I write today to explain why insurance companies include the name of contractors on insurance payment drafts, sometimes to the chagrin of policyholders. Unfortunately, in many instances, the homeowner and his/her contractor have come to a disagreement by the time the insurance company is ready to issue the final dwelling payment, usually an amount of recoverable depreciation to be paid upon completion of repairs. When the draft is issued, and provided to the insured, we sometimes receive a request to reissue the draft without the contractor because the contractor will not sign the check because of the dispute with the homeowner.
Should the insurance company list the name of the contractor on the draft? The statute is actually not crystal clear. Tennessee Code Annotated TCA 56-7-111 provides:
Property or casualty insurance — General contractor as a payee
When insured property losses in excess of one thousand dollars ($ 1,000) accrue to the owners of dwellings or other structures insured under policies of property or casualty insurance as defined in § 56-2-201, the insurance company shall name the general contractor, as defined in § 62-6-102, of any uncompleted construction or building contract as a payee on the draft to the owner covering payment for the loss. The insurance company shall name the general contractor as payee on such draft pursuant to this section regardless of whether the work which was performed or is yet to be performed is less than twenty-five thousand dollars ($ 25,000).
Some have tried to argue that this does not require the naming of a restoration contractor on the draft. They argue it only applies when there is building going on at the date and time of loss. I do not think such a construction of the statute in its entirety is correct. We have recently had the opportunity to look at the legislative history of this statute, and I think it supports the proposition that contractors working on repairs must be named if the statute otherwise applies.
In 1974, the Tennessee House addressed the Bill, which had passed the Senate’s consent calendar without opposition. The House gave only brief consideration to the Bill also. But, what happened in that short period of time gives us a glimpse into the legislative intent behind the statute. During the introduction, Representative Bowman explained that this bill allowed general contractors to be placed as payee on a check so there is “no hold up with payment to the general contractor when he is repairing houses.”
Then, in 1998, the statute was amended to include the language that appears in the last sentence of the statute “regardless of whether the work which was performed or is yet to be performed is less than twenty-five thousand dollars.” This amendment was brought by Senator Carter, who explained that the Vice Mayor of Jackson (who was a contractor) was repairing property damage as part of an insurance claim, which was valued at less than $25,000. The general contractor was not listed as a payee on the check from the insurance company, and the property owner for whom the repairs were made filed bankruptcy, and the contractor was never paid.
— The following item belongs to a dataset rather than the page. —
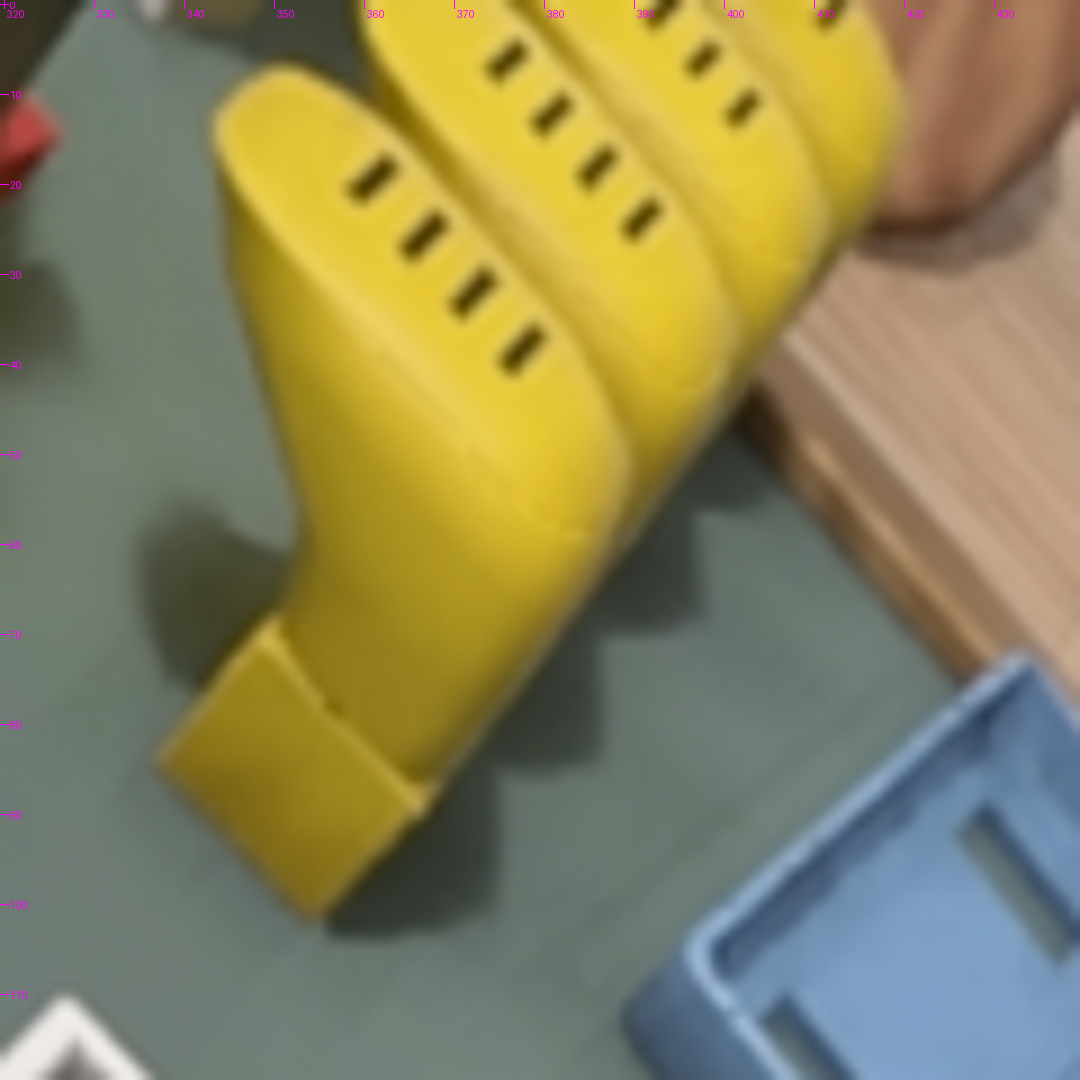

His purpose in the amendment was to clarify that a contractor who performed work totaling any amount (even less than $25,000) was entitled to be named as a payee on a check from the insurance company. As the story of Jackson’s Vice Mayor indicates he was repairing a house that had incurred damage, the legislators clearly felt he deserved to have been paid for his work.
Thus, while the statute is not crystal clear, this history is supportive of the primary interpretation given to the statute. I hope this clears things up for both sides of the argument.